No interactions on record
No interactions on record
Explore head-to-head clinical comparisons of other medications in the same therapeutic classes.
Common clinical questions about CARDIZEM LA vs CADUET, answered by our medical review team.
CARDIZEM LA is a Calcium Channel Blocker that works by Cardizem LA (diltiazem) is a calcium channel blocker that inhibits calcium ion influx across cardiac and smooth muscle cells during depolarization, leading to negative inotropic, chronotropic, and dromotropic effects. It dilates coronary and peripheral arteries, reducing systemic vascular resistance and myocardial oxygen demand.. CADUET is a Calcium Channel Blocker + HMG-CoA Reductase Inhibitor that works by Amlodipine: Dihydropyridine calcium channel blocker that inhibits calcium ion influx across cardiac and vascular smooth muscle cell membranes, causing vasodilation and reduced peripheral vascular resistance. Atorvastatin: HMG-Co A reductase inhibitor that competitively inhibits the conversion of HMG-Co A to mevalonate, reducing cholesterol synthesis in the liver.. They differ in pharmacokinetic profiles, FDA-approved indications, and side effect profiles.

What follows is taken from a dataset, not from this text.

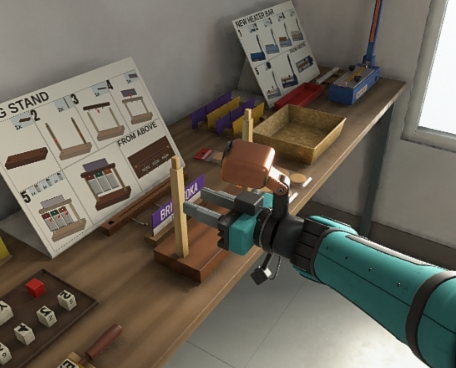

Potency comparisons between CARDIZEM LA and CADUET depend on the specific clinical indication. These are agents from distinct pharmacological classes and are not directly interchangeable by dose. A physician or clinical pharmacist should guide any therapeutic switching decisions.
The standard adult dose of CARDIZEM LA is: Oral, 180-360 mg once daily; initiate at 180 mg once daily, titrate to 240 mg, then 300 mg, then 360 mg once daily as needed.. The standard adult dose of CADUET is: CADUET (amlodipine/atorvastatin) is available as tablets of 2.5/10, 2.5/20, 2.5/40, 5/10, 5/20, 5/40, 5/80, 10/10, 10/20, 10/40, and 10/80 mg amlodipine/atorvastatin. Initial dose depends on current antihypertensive and lipid-lowering therapy. Usual starting dose is 5/10 mg orally once daily; titrate at intervals of 2-4 weeks based on blood pressure and LDL-C goals. Maximum daily dose: amlodipine 10 mg; atorvastatin 80 mg.. Dosing should always be individualized based on indication, renal and hepatic function, age, and other patient factors.

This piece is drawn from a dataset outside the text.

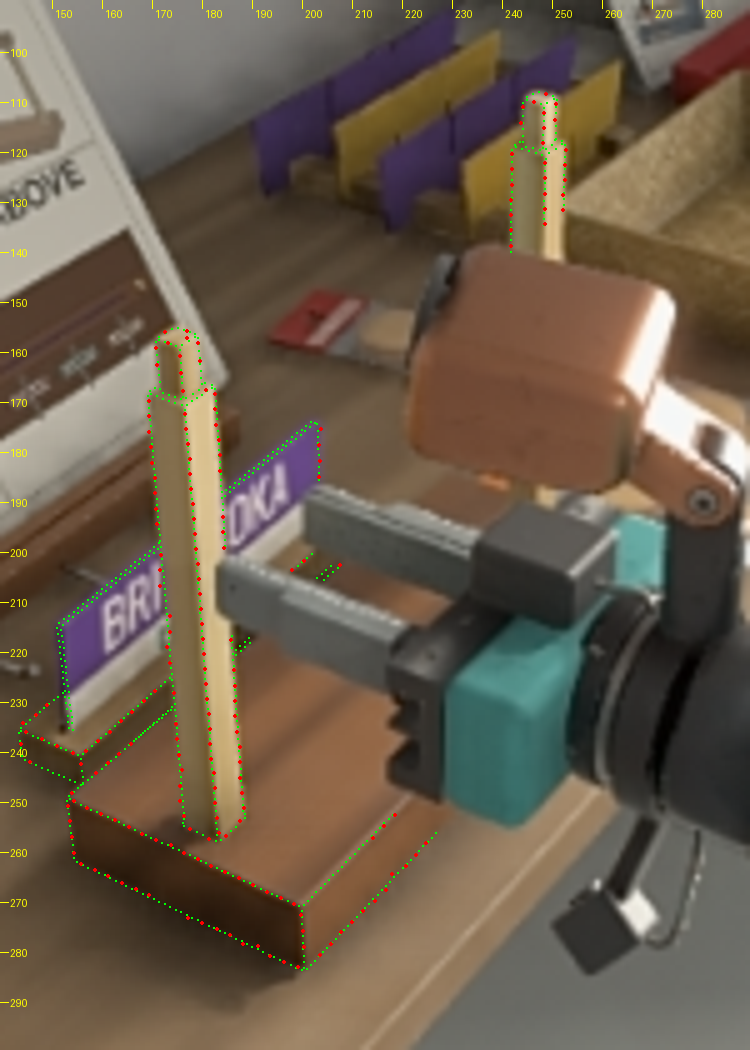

No direct drug-drug interaction has been formally documented between CARDIZEM LA and CADUET in current clinical databases. However, individual patient risk factors including other medications, organ function, and comorbidities should always be evaluated by a qualified healthcare provider.
The maternal-fetal safety profiles differ. CARDIZEM LA is classified as Category C. Category C. First trimester: No adequate studies in humans; animal studies show embryotoxicity and fetotoxicity at high doses. Second and third trimesters: Risk of fetal bradycardi. CADUET is classified as Category C. FDA Pregnancy Category X. Amlodipine: No evidence of teratogenicity in animal studies, but limited human data; atorvastatin: contraindicated in pregnancy as HMG-CoA reductase inhib. Always consult a maternal-fetal medicine specialist before taking either drug during pregnancy or lactation.